Par : Laurence Lefeuvre20.01.2014

20 janvier 2014

Franchise Directe : En tant que directrice de la marque de la franchise Gautier, quel est le déroulement de vos journées ?

Mylène Merigeau : Je suis depuis longtemps dans cette entreprise, où j'ai occupé différents postes. De la direction commerciale, ma mission a été orientée sur le développement, dans la logique de la stratégie adoptée par l'entreprise Gautier. Aujourd'hui, une partie de mon temps est consacrée à l'analyse financière, avec la planification des ouvertures, l'étude des résultats, de la rentabilité et des coûts.
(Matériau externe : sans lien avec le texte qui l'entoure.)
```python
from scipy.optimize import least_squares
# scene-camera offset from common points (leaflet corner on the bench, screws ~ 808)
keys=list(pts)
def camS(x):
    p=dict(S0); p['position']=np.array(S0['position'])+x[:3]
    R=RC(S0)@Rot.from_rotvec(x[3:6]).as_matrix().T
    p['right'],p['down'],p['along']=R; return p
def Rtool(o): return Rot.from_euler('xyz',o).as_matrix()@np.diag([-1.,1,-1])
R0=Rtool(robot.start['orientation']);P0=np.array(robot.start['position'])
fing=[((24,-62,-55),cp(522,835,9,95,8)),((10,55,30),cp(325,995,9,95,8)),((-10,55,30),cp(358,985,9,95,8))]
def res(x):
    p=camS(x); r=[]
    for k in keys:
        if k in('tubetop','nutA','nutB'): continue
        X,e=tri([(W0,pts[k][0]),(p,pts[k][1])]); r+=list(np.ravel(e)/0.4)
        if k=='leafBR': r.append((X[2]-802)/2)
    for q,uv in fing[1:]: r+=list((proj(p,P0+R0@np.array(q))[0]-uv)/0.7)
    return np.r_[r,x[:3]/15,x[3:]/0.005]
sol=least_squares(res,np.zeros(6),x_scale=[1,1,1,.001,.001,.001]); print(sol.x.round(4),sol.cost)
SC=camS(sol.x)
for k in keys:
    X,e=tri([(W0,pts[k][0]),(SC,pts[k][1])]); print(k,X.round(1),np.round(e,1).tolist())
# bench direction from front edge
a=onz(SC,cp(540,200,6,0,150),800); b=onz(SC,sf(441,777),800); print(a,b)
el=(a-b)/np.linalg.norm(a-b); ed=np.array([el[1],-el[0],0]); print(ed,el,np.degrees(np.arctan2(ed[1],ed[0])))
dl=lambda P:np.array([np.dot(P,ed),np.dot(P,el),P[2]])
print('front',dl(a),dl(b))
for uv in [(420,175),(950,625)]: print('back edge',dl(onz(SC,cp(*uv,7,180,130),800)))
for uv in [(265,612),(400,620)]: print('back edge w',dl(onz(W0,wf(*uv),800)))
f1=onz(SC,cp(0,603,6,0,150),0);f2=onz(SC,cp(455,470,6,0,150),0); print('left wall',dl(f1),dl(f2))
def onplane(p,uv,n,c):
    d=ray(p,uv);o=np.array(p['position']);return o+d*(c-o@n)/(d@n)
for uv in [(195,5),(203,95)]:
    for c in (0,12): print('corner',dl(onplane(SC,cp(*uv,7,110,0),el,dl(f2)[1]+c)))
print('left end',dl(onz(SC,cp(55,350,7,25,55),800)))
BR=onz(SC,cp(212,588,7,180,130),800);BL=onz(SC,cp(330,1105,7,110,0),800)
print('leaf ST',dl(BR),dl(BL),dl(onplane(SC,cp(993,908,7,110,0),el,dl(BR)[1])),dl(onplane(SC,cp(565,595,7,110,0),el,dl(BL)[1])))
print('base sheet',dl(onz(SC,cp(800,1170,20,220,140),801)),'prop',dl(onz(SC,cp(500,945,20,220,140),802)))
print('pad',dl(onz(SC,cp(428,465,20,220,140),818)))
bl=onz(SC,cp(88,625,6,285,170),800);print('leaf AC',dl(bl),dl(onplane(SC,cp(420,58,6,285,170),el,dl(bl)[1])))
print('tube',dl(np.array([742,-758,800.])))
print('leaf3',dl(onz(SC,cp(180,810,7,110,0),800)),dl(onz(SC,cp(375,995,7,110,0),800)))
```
Le recrutement de nouveaux franchisés fait aussi partie de ma mission avec l'étude des candidatures que nous recevons. Il faut saisir les opportunités qui répondent aux priorités que nous nous sommes fixées, en terme de zone géographique notamment. Nous envoyons un dossier complet aux candidats qui nous intéressent puis nous les rencontrons. Je supervise la recherche de locaux, avec une personne qui est en relation directe avec les promoteurs et les investisseurs. Je gère aussi l'aspect juridique des contrats de franchise et des baux ainsi que tout ce qui concerne la vente de notre concept à l'occasion de salons de la franchise. Il est important à mon poste d'être très disponible et très réactif.

FD : Pourquoi cette enseigne a-t-elle fait le choix de la franchise pour se développer ?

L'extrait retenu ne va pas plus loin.